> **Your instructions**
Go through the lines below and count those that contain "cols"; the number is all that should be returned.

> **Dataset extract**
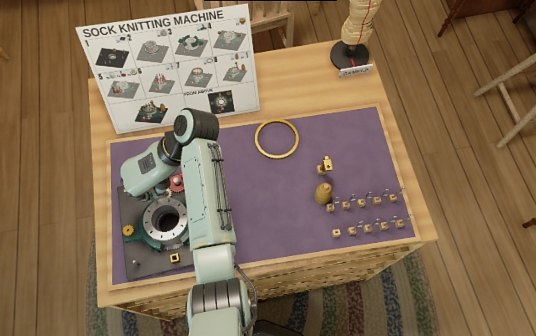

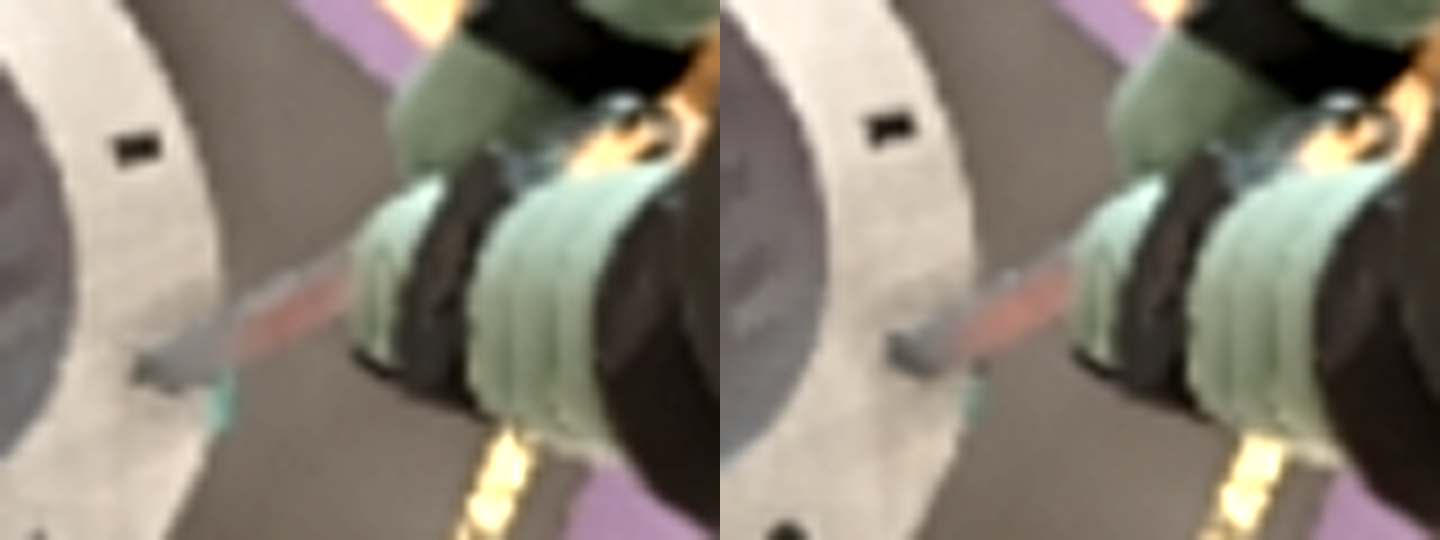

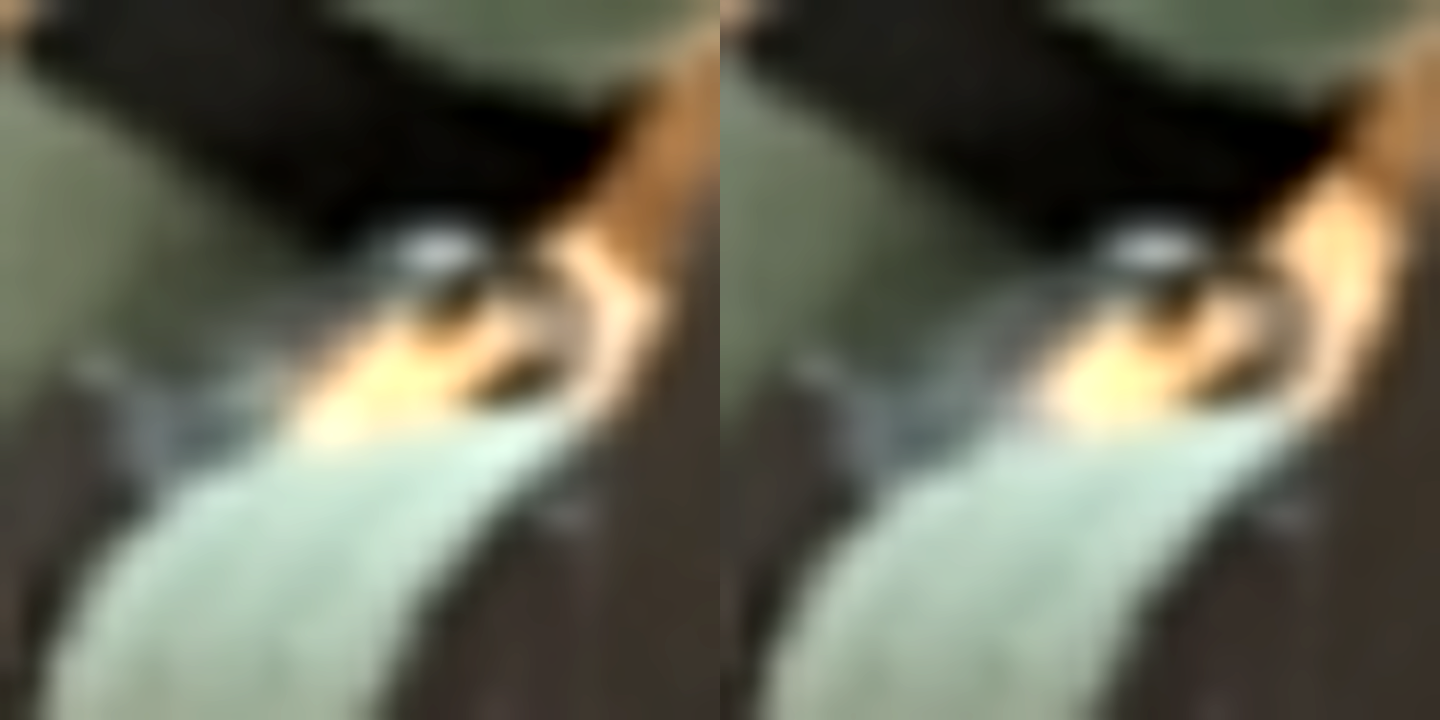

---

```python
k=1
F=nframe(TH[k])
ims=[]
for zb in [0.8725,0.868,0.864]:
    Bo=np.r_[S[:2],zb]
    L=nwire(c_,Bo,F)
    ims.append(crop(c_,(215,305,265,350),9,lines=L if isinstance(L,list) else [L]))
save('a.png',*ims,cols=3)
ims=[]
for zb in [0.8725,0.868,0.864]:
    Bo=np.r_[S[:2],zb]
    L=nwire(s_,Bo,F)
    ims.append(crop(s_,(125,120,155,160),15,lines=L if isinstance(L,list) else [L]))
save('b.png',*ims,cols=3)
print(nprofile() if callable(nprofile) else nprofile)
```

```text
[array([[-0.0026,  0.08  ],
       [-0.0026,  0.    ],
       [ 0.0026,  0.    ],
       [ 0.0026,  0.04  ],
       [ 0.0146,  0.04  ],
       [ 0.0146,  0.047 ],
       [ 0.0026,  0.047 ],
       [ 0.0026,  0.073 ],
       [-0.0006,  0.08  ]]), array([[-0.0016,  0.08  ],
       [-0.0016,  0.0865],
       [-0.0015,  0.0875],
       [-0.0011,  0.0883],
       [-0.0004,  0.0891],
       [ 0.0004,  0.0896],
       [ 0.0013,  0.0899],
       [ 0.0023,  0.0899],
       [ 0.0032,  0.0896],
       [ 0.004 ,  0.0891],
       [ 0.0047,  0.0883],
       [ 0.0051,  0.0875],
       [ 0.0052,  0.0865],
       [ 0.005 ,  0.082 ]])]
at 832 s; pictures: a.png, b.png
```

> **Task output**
2